Conselve, Pastificio Ferrarese: aperta trattativa per affitto ramo d’azienda

La società Tectronik di Limena formerà una newco che sottoscriverà un contratto d’affitto d’azienda impegnandosi ad assumere gradualmente 2 lavoratori al mese fino a 6 unità lavorative totali entro tre mesi dalla consegna dell’azienda. Altre due persone saranno riassorbite entro il termine di scadenza della Cigs

Nota - Questo comunicato è stato pubblicato integralmente come contributo esterno. Questo contenuto non è pertanto un articolo prodotto dalla redazione di PadovaOggi

E’ stata esaminata in Provincia la proposta di affitto del  Pastificio Ferrarese che ha sede a Conselve da parte di una newco che coinvolgerà il titolare della società Tectronik di Limena. Durante l’incontro l’assessore provinciale al Lavoro e Formazione Massimiliano Barison ha proposto una mediazione che è stata accettata dalle parti e che i rappresentanti sindacali sottoporranno all’assemblea dei lavoratori per l’approvazione.

Alla vertenza erano presenti oltre al dirigente del settore lavoro Giorgio Santarello; Cristian Ferrarese con il consulente del lavoro Mario Cuneo per il Pastificio Ferrarese; per la società Tectronik Srl l’amministratore unico Roberto Gobita assistito dal responsabile commerciale Federico Gobita e dall’avvocato Alessandro Di Stefano; per le Rsu e Rsa Andrea Ferrarese, Claudio Tridello, Alessandro Breda e Sara Bruscagin; per la Fai Cisl Gilberto Baratto, per la Flai Cgil Andrea Gambillara e Giampietro Tomasin e per il Comune di Conselve il sindaco Antonio Ruzzon.

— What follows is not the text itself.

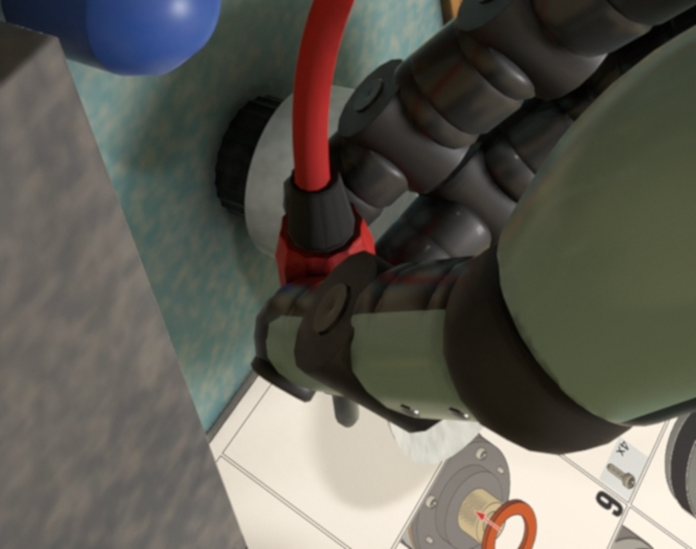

Il Pastificio Ferrarese che è rinomato nella produzione di pasta fresca e attualmente occupa 20 lavoratori si trova in gravi difficoltà finanziarie, per cui da mesi cerca una cordata di imprenditori che rilevino l’attività aziendale. Dopo una manifestazione di interesse da parte di una società che ha visto impegnato il titolare in lunghe trattative che poi non hanno avuto alcun esito, lo scorso mese il titolare della Tectronik con altri finanziatori ha formulato una proposta per rilevare la società mediante affitto della stessa, che dopo il riavvio potrà concludersi con una proposta di acquisto. Tale circostanza consentirà il mantenimento dello stabilimento a Conselve e la possibilità per 8 lavoratori di essere assunti nel corso del prossimo anno. Se poi l’attività ritornerà ai livelli produttivi ottimali, altri lavoratori potranno essere assunti.

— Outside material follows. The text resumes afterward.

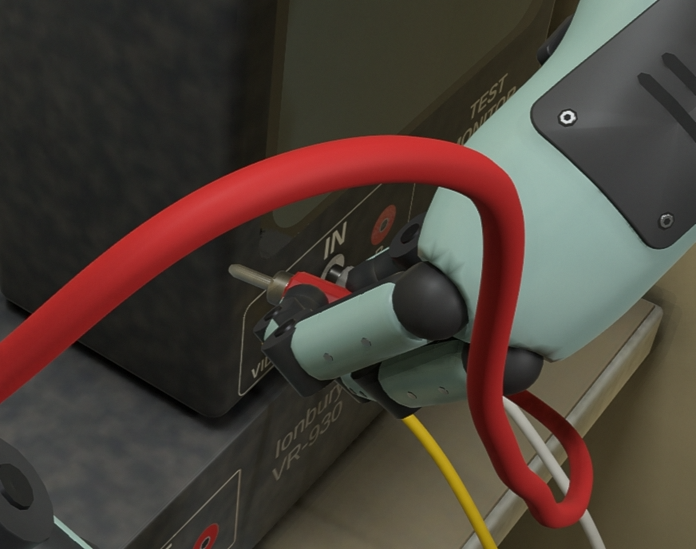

“L’azienda ha ancora margini di successo sul mercato perché lavora nel settore agroalimentare e le premesse per il futuro ci sono – ha spiegato l’assessore Barison – la nuova società intende investire anche nell’export quindi abbiamo cercato di salvaguardare prima di tutto l’attività e in parallelo quanti più posti di lavoro possibile. Inoltre senza un acquirente, con le nuove leggi, lo Stato non potrebbe approvare la cassa integrazione straordinaria che sarà proposta dal Pastificio per tutti i 20 lavoratori. La proposta approvata dalla Parti ci permetterà di assicurare la copertura degli ammortizzatori sociali per consentire alla nuova società di riavviare la produzione e, nel tempo, di assorbire altri lavoratori.”.

Il Sindaco di Conselve Antonio Ruzzon ha espresso l’auspicio che la proposta possa essere approvata dai lavoratori e che il restart aziendale possa portare la produzione ai massimi livelli. Infatti, tale proposta, qualora approvata dall’assemblea dei lavoratori, consentirà ora alla società di Limena di formare una newco che sottoscriverà un contratto d’affitto d’azienda impegnandosi ad assumere gradualmente 2 lavoratori al mese fino a 6 unità lavorative totali entro tre mesi dalla consegna dell’azienda. Altre due persone saranno riassorbite entro il termine di scadenza della Cigs. L’assunzione dei lavoratori seguirà la contrattazione del comparto “Alimentari Artigianato” e quindi la newco corrisponderà un superminimo contrattuale di 50 euro lordi al mese, aumentabili dopo il primo anno di attività. Entro 18 mesi dalla consegna del Pastificio, la nuova azienda si è infine impegnata a dare diritto di precedenza, in caso di ulteriori assunzioni, ai lavoratori ancora in forze nell’azienda di proprietà della famiglia Ferrarese.